Анекдоты для детей (на английском)

По разным причинам приходится родителям приходится заниматься с детьми дополнительно по разным предметам. Но не все учебники и упражнения одинаково интересны, и уроки превращаются в мучение. Знакомо? Вот сегодня нашла поелзные упражнения по русской орфографии, а там такие очень нужные слова "Авин..он, ад..юнктура, ад..ютант, ар..ергард, батал..он, без..абзацный". Приходится искать что-то интересное самостоятельно.

Сегодня собрала для своих детей две странички анекдотов на английском языке. Вы можете читать их с детьми с экрана, поясняя при необходимости незнакомые слова и конструкции, а можете сначала распечатать из файла по этой ссылке.

Анекдоты для детей

- What kind of dog can jump higher than a building?
- Any dog, buildings don't jump!

Teacher: What is 2 and 2?..
Jack: 4.
Teacher: That's good.
Jack: Good?!! That is perfect!

Mother: Mary, have you changed the water in the fishbowl?
Mary: No, mummy. The goldfish has not drunk this water yet.

Mother: I left two chocolate bars in the cupboard this morning, Tommy. Now I can see only one. How can this be?
Tommy: Mummy, it was so dark that I just didn't see the other chocolate bar.

Teacher: Why are you late, Jimmy?
Jim: It was late when I started from home.
Teacher: So why didn't you start earlier?
Jim: It was too late to start early, madam. 

Bob: Why is your dog watching me so attentively while I am eating?
Sam: I don't know. Maybe it's because you are eating out of its plate.

Grandfather: What mark do you have in History?
Jimmy: A four.
Grandfather: Oh, what a shame! When I was a pupil, I had a five.
Jimmy: But the history was much shorter then!

Teacher: Jack, can you tell me what five things contain milk in them?
Jack: Of course! This is butter, cheese and three cows.

Little Mary: Oh, these ants are so strange: they work and work, and work all the time! They don't have rest!
Little Jack: Really? Every time when I go on a picnic these ants are always there.

Mother: You are six today. Happy birthday!
Jack: Thank you mummy!
Mother: Would you like to have a cake with six candles for your birthday party?
Jack: I think I would like to have six cakes and one candle, mummy!

Bib brother: I can help you with your mathematics. Look, I have ten  cucumbers and you give me two. How many will I have?
Alice: I don't know. At school we do mathematics with apples.

Children: Mummy, we will play elephants at the Zoo. Will you help us?
Mother: I will, of course. What can I do?
Children: You can be the lady who gives the elephants sweets and bananas.

Teacher: How old are you?
Little Alice: Eleven.
Teacher: How can this be? You were five last year and you are six this year.
Little Alice: Yes, that's right! Five last year plus six this year makes eleven.

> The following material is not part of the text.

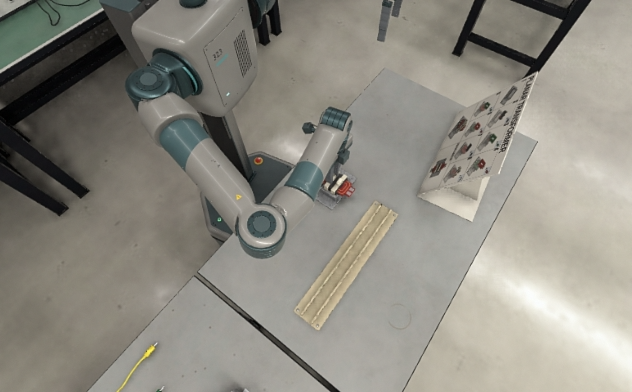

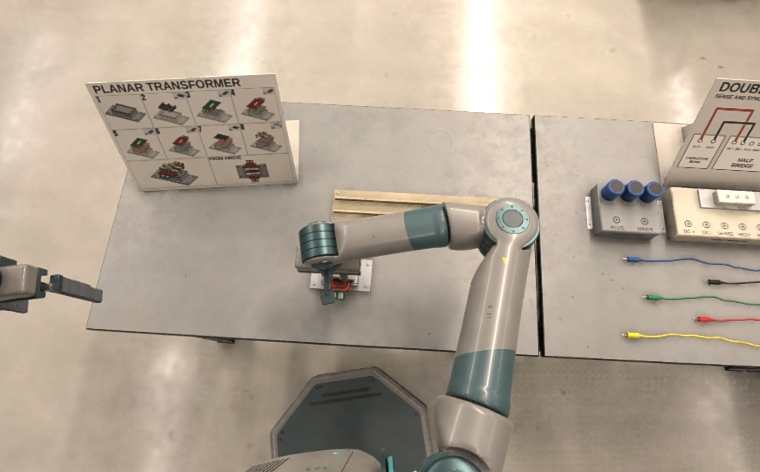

Sam: What strange-looking socks you are wearing, Mark? One is green and the other is black.
Mark: Yes, but the strangest thing is that I have another pair like this at home.

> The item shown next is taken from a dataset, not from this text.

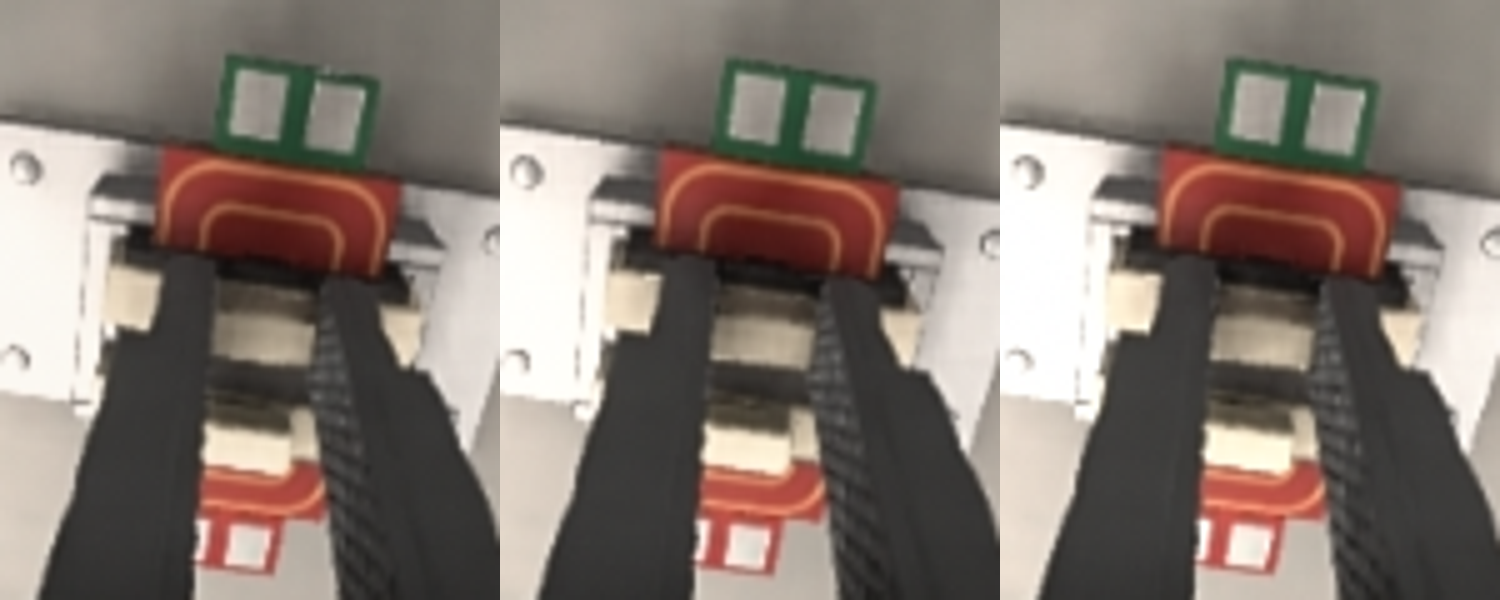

Teacher: (pointing at the window) What is it?
Little pupil: I don't want to tell.
Teacher: But you must!
Little pupil: I don't come to school to teach you. It is you who must teach me.

Billy: Why does an ostrich have such a long neck?
Jack: I think, it is because its head is so far from its body.

Bobby: Mother made soup for me and I helped her.
His friend: How did you help her?
Bobby: I sat still.

Tom: Father, our teacher doesn't know what a horse is!
Father: Why do you think so, Tommy?
Tom: I drew a horse yesterday and showed it to the teacher. And the teacher asked me what it was.